News headlines over the past month have universally included mentions of Chinese developer Evergrande Group and its imminent downfall. The possibility of one of China’s biggest companies going under has put immense pressure on the financial markets, especially on Chinese stock indices. What’s more, investors have been worried about the effect spilling over, similar to the 2008 financial crisis which started in the United States.
The Evergrande Real Estate Group, up until recently, was considered the real estate developer with the highest market value in the world, and is China’s second largest company of this kind.

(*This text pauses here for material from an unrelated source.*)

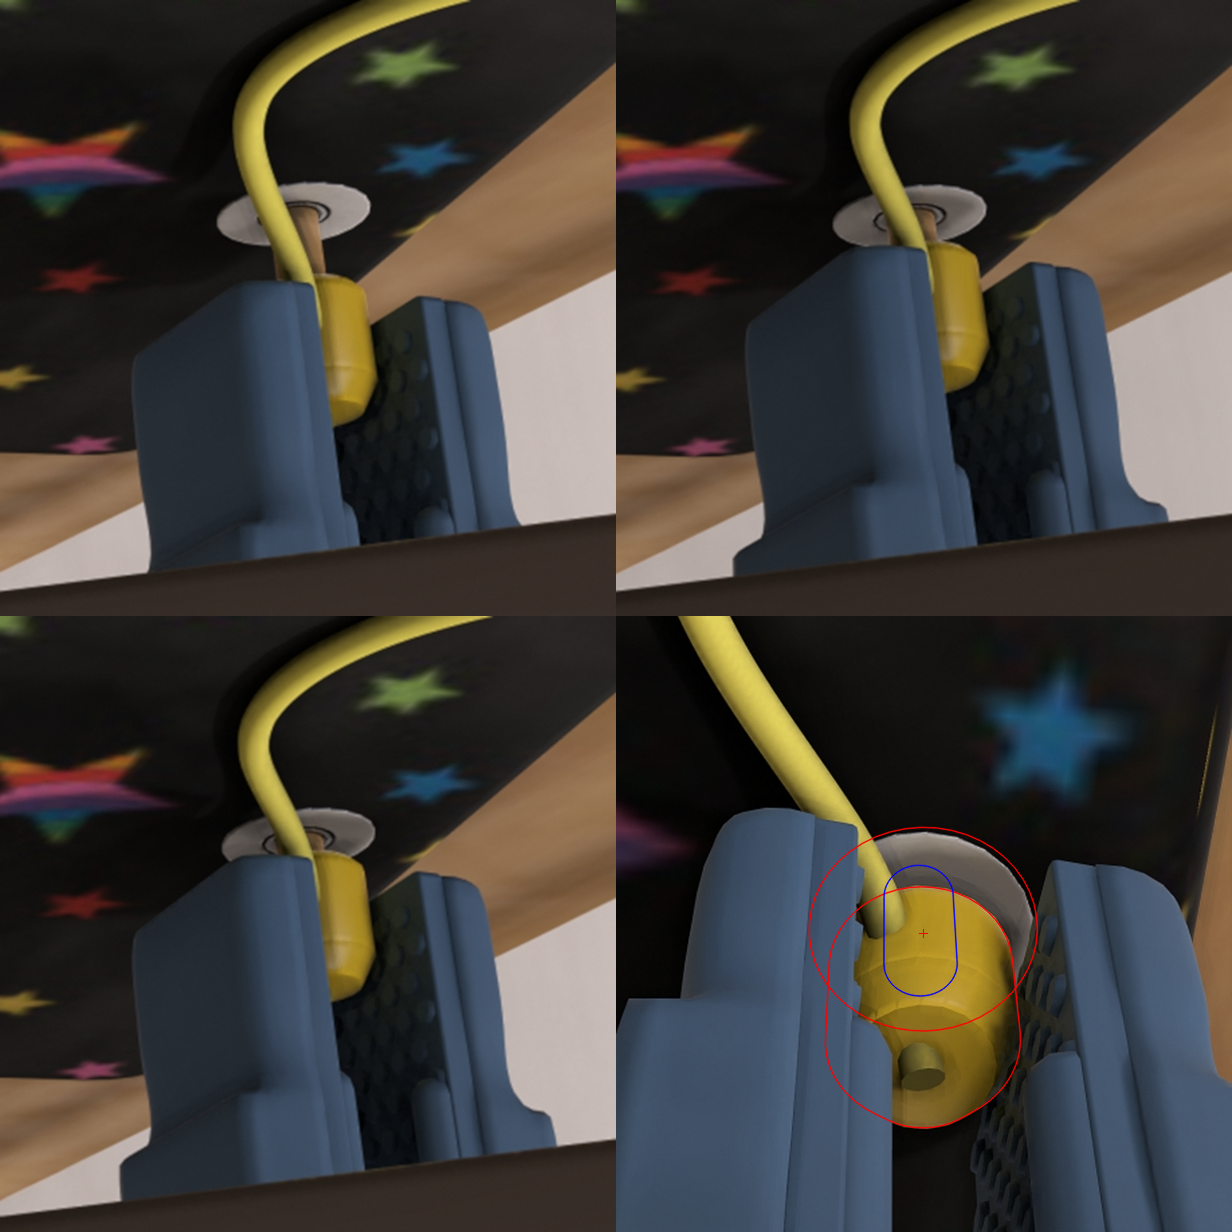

Though Evergrande Group has performed well as a developer in its more than two decades of operations, the company has expanded its business to other sectors such as theme parks and electric vehicles, among others. Not all of these ventures have been profitable, and most of them required a lot of capital to establish. Thus, Evergrande’s funds have been stretched too thin for too long.

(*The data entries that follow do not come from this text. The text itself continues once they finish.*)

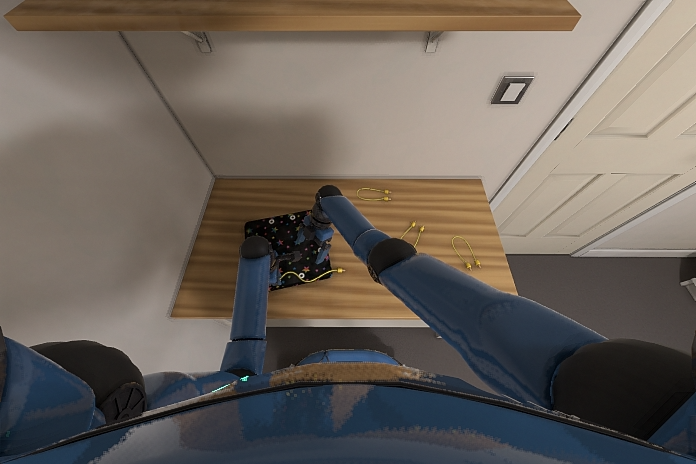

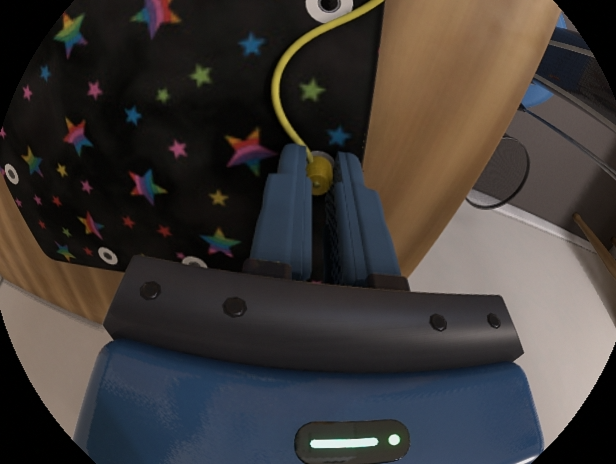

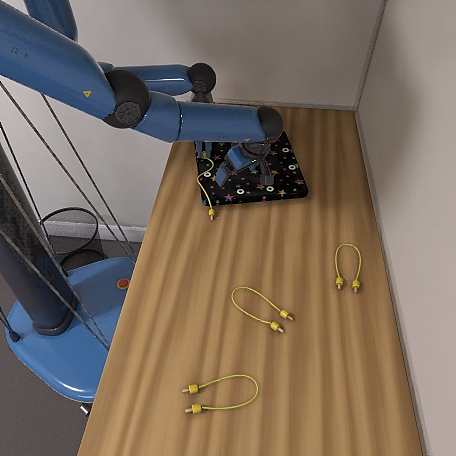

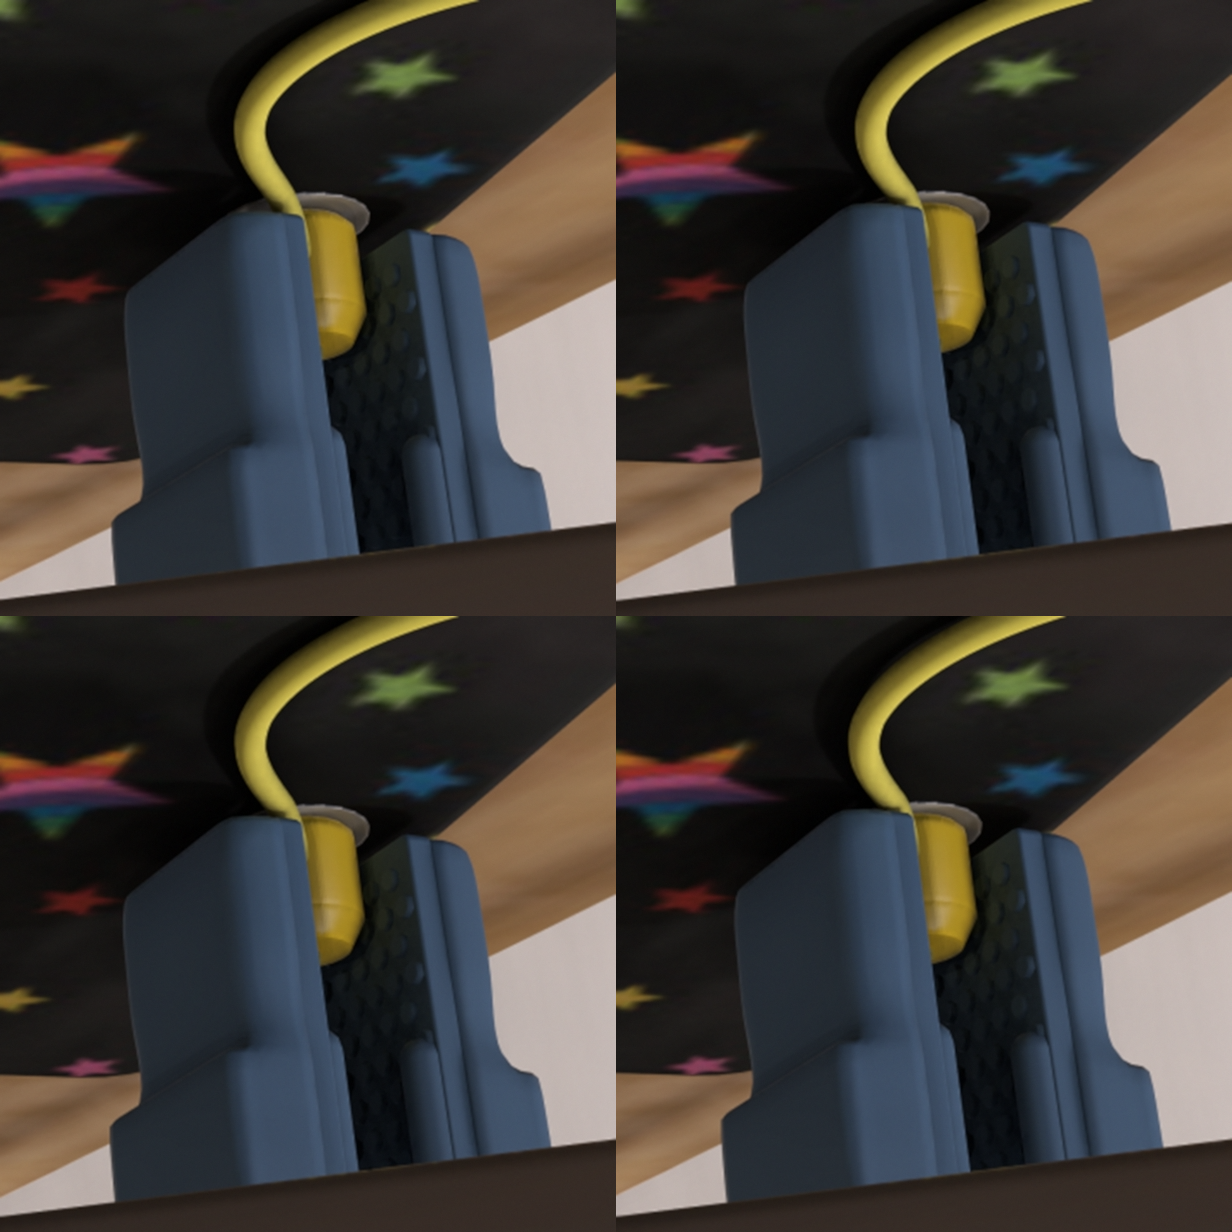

This brings us to August 2021, when it first came to light that Evergrande is so low on cash that it will not be able to pay its monthly debt fees. Right now, the company owes more than 300 billion US dollars to lenders and investors.
The company currently has a credit rating of CCC/CCC+, depending on which rating agency one consults. It has been downgraded once or twice this year alone.
In the last six months its share value has gone from around 14 Hong Kong dollars down to 2.7-3 HKD. In annual terms, the company’s stock value has tanked about 85%.
Over the last two weeks, Evergrande missed several payments. It has triggered a 30-day grace period during which it still has time to look for funds to make good on its financial commitments before its default is official.
The Chinese government has issued measures to keep the housing market from collapsing, and the People’s Bank of China has kept stimulus flowing to stave off the crisis, but Evergrande has not hit rock bottom yet. Things might yet get worse.